Der Regen hat, vorübergehend, nachgelassen, und so findet die Premiere von „Hin und weg“ von Christian Zübert unter freiem Himmel statt. Gut gemacht ist der Film, traurig ist er, geht es doch um nichts weniger als Abschied, Abschied von einem Freund, der sich, wegen einer unheilbaren Krankheit für Sterbehilfe entschieden hat. Klingt entsetzlich nach Betroffenheitskino, ist es aber nicht, sicher auch dank der sehr guten Darsteller. Eine letzte Radtour, von Frankfurt nach Oostende, Abschied in Etappen, aber auch eine Geschichte von Freundschaft, vom Überwinden eigener Grenzen, erzählt mit viel Humor ohne das unausweichliche Ende dabei aus den Augen zu verlieren oder zu verkitschen.
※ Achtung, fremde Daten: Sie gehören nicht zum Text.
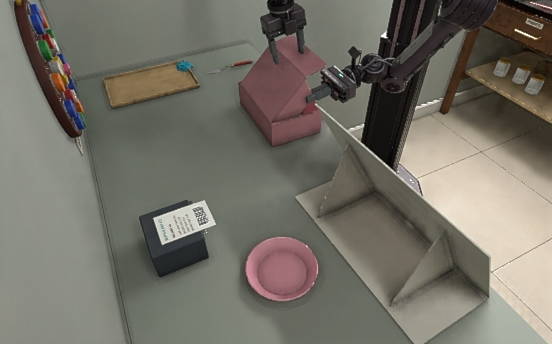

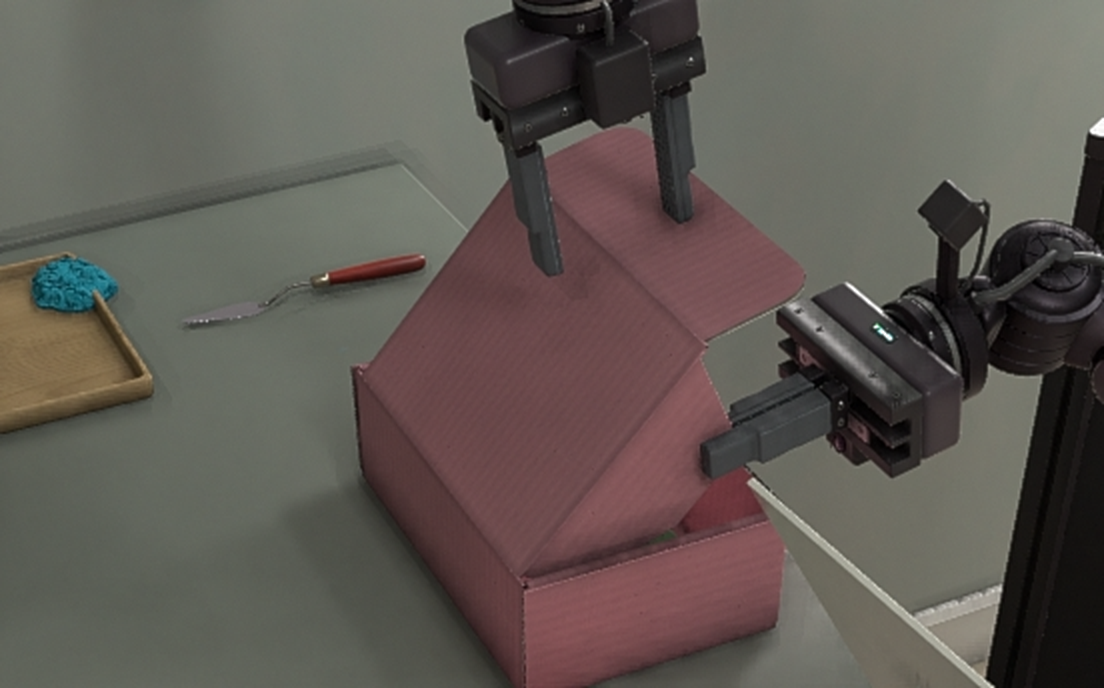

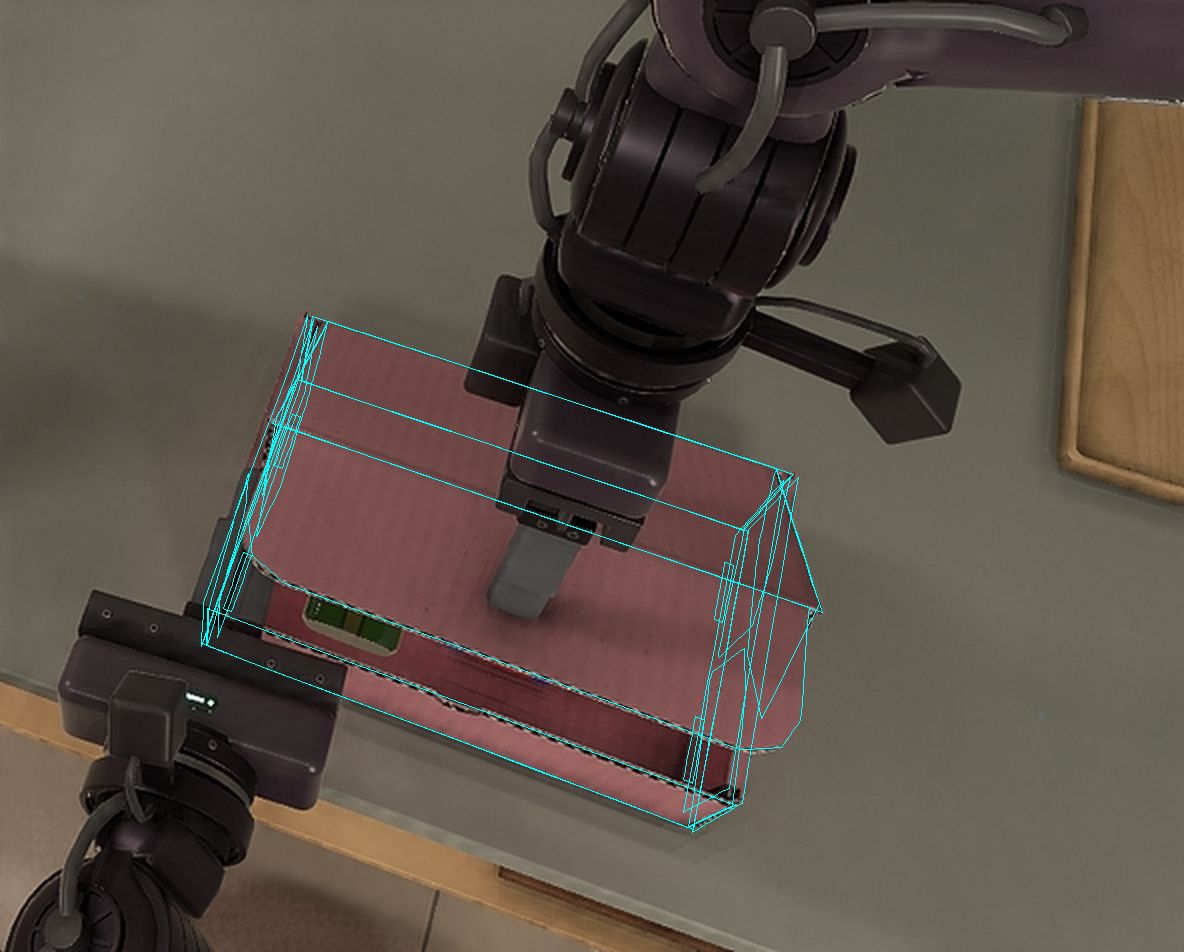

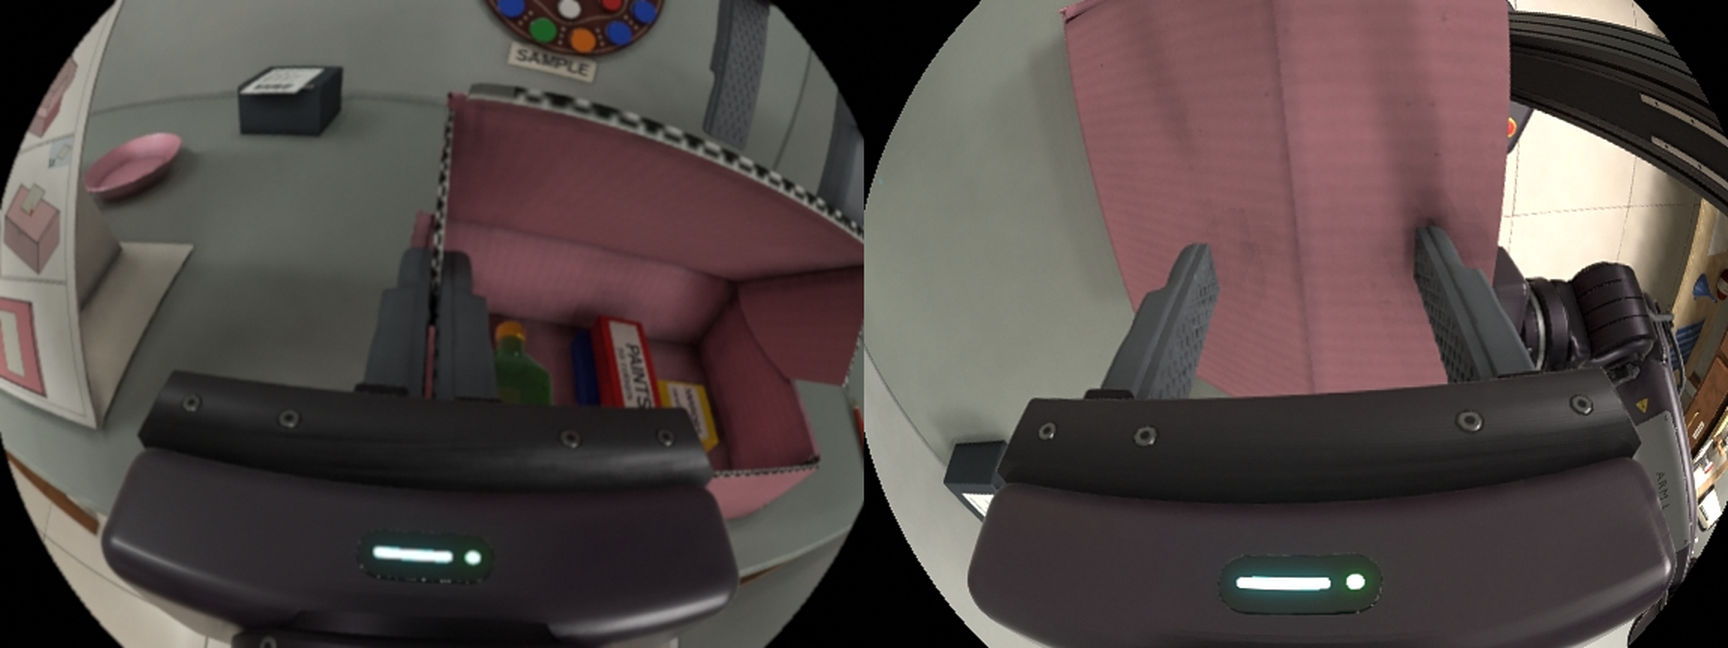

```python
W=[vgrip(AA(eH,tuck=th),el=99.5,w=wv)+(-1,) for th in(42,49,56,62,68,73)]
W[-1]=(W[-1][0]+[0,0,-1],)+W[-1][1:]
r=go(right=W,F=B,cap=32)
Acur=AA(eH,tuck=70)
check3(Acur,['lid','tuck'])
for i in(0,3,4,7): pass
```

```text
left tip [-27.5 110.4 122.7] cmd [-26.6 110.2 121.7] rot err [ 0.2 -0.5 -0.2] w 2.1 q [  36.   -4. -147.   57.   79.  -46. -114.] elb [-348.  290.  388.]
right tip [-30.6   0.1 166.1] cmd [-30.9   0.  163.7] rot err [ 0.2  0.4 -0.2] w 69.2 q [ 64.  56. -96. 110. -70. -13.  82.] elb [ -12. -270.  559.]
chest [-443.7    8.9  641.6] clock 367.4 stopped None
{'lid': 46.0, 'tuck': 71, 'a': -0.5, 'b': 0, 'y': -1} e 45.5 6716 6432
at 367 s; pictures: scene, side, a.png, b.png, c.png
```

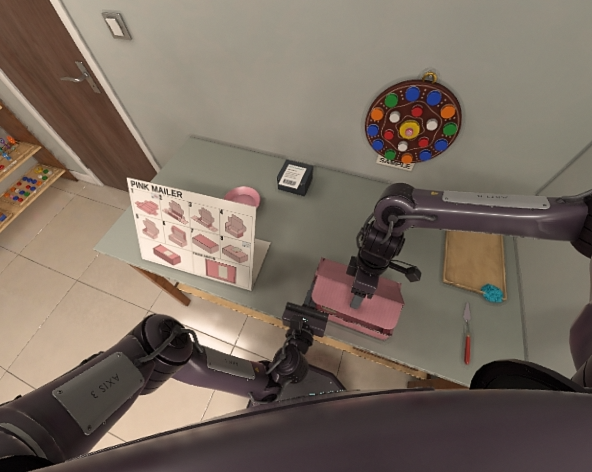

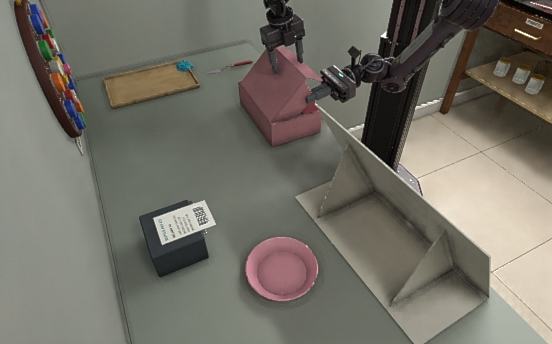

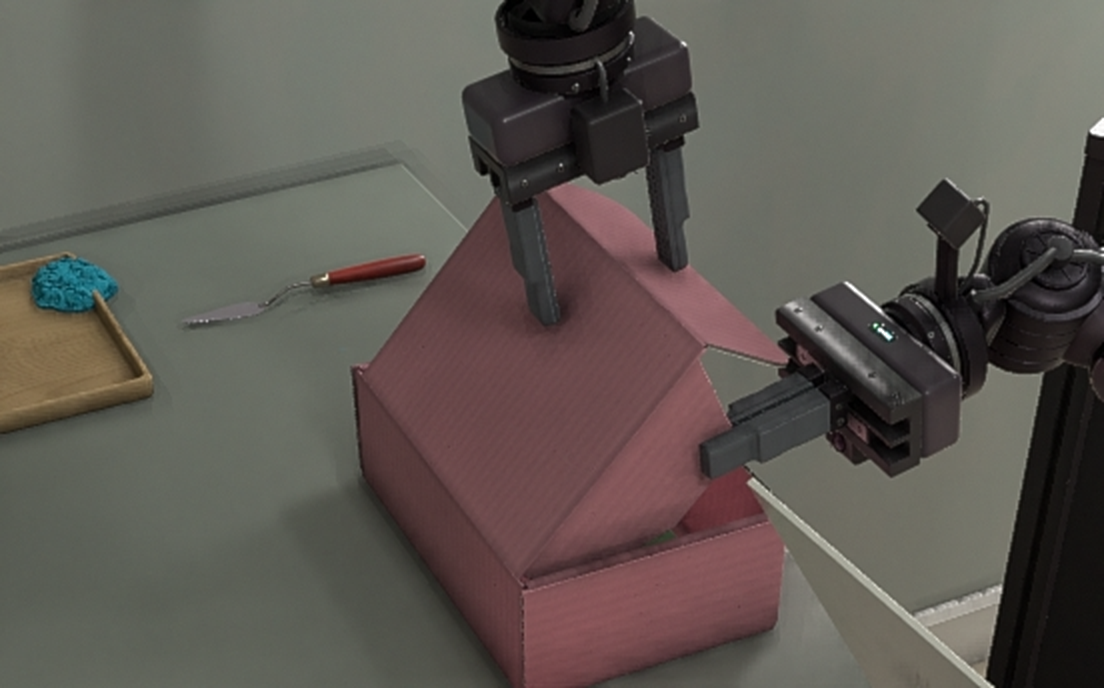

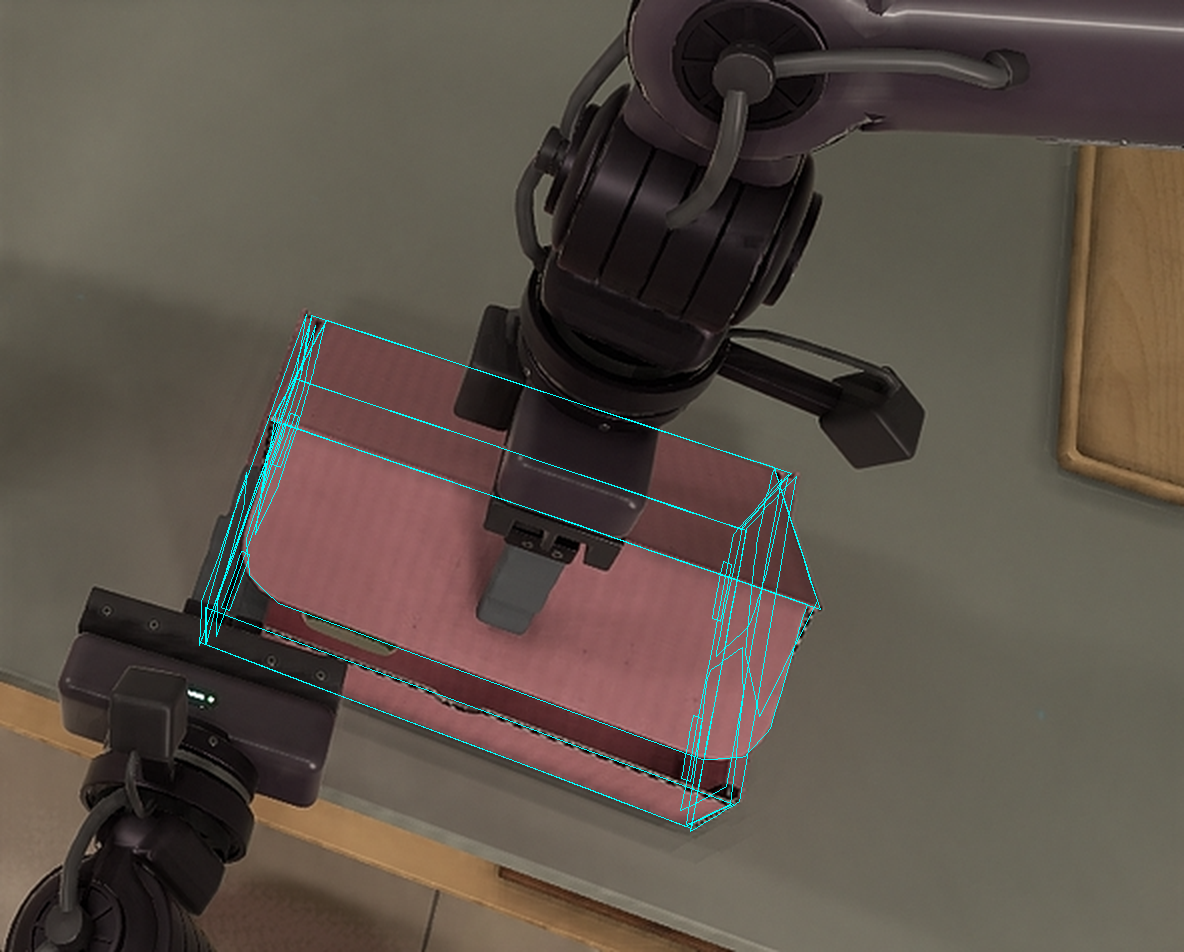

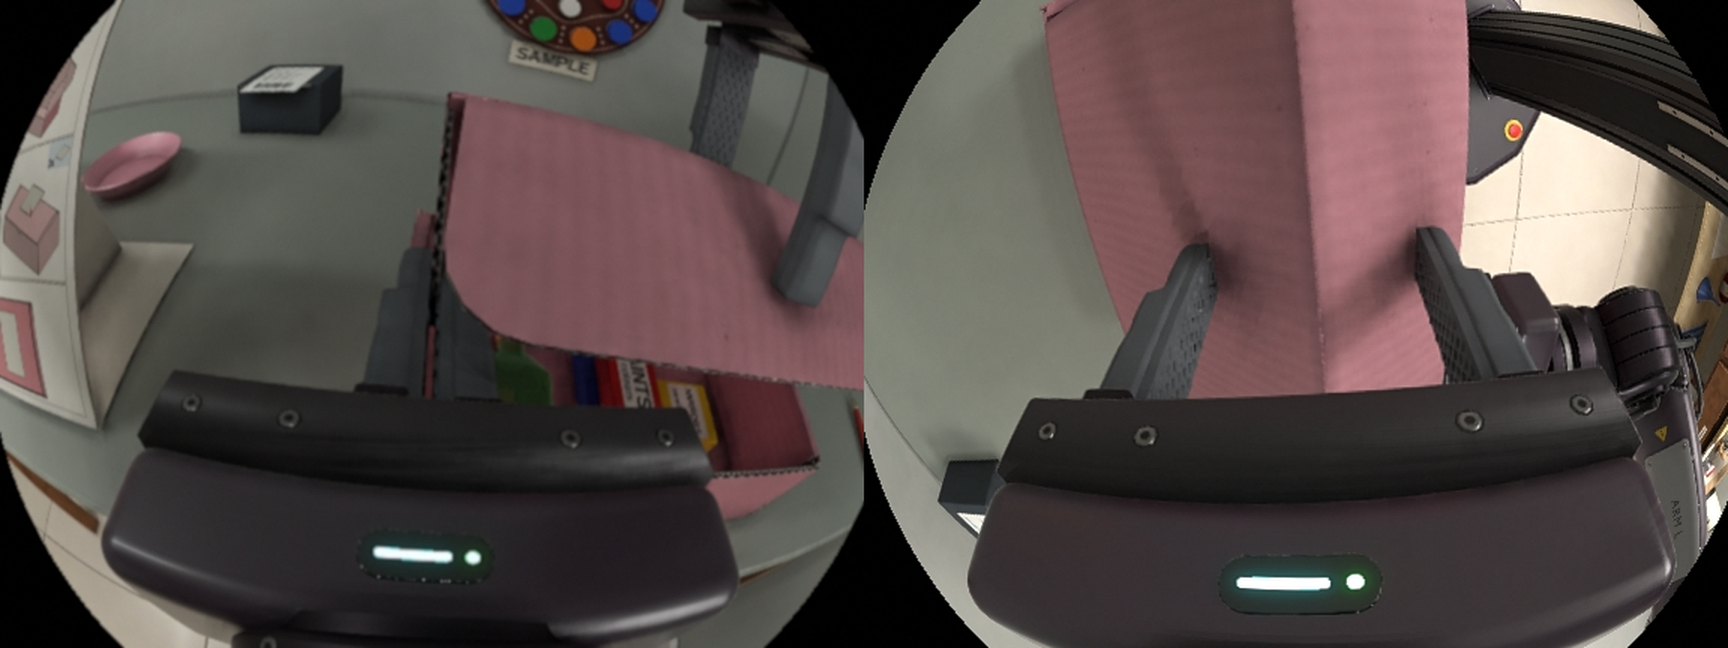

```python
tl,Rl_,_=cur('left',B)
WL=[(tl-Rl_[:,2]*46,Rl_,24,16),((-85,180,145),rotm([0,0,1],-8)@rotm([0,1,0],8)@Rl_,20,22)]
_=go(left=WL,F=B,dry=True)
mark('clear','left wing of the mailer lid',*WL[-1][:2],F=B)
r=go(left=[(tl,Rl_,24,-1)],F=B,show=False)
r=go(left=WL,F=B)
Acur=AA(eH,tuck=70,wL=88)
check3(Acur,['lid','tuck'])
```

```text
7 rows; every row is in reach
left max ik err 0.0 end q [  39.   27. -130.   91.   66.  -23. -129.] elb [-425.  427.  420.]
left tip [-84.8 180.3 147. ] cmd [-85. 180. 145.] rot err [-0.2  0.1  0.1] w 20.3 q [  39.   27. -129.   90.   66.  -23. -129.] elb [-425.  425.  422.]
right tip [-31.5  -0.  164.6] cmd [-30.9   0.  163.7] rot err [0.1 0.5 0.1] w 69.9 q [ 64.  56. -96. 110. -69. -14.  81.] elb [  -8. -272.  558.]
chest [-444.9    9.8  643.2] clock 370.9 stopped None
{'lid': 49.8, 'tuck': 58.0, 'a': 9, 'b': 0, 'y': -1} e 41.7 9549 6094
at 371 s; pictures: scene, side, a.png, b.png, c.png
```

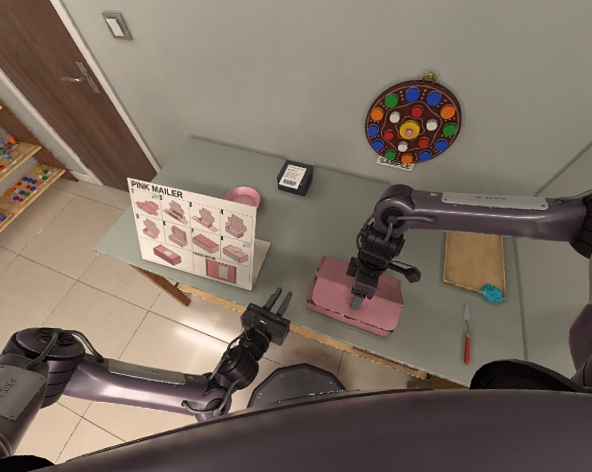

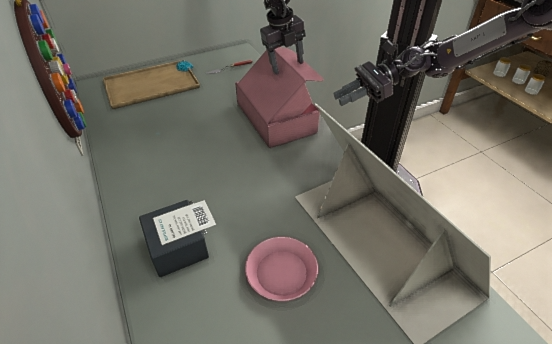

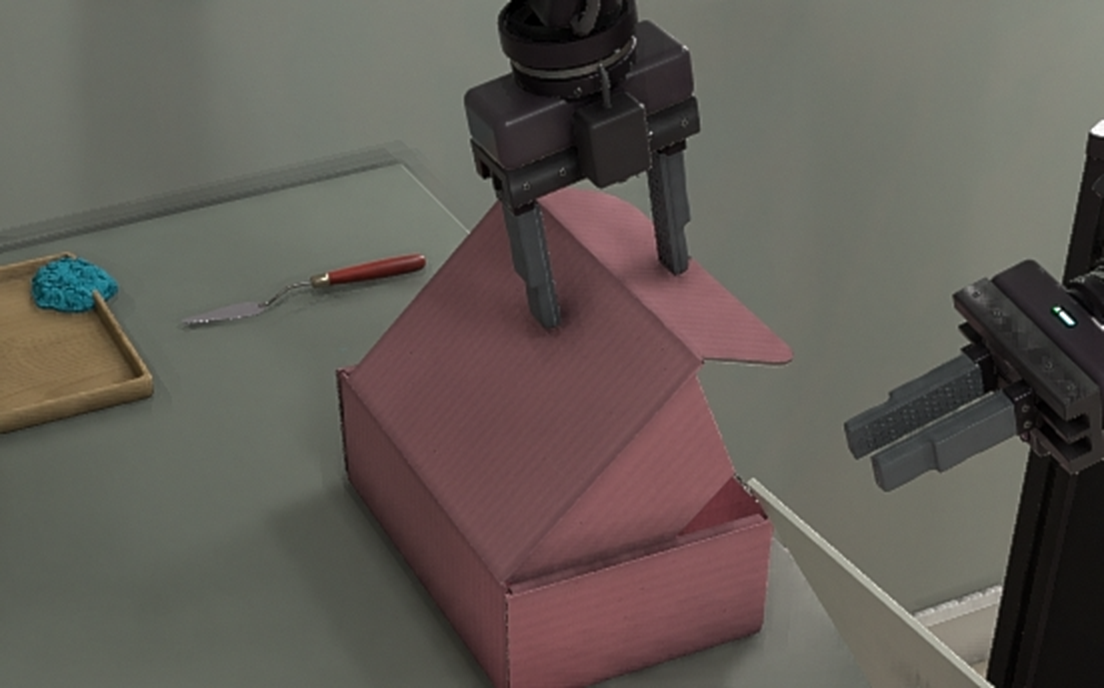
In seiner zweiten Saison hat Carlo Chatrian seine letzte Unsicherheit abgelegt und überzeugt mit Witz und Wissen, geht fröhlich über seine Verhaspeler hinweg und zeigt sich als eloquenter Gastgeber, der soweit ein interessantes Programm zusammengestellt hat, in dem, entgegen dem Trend andere Festivals, eine grosse Anzahl Regisseurinnen vertreten sind.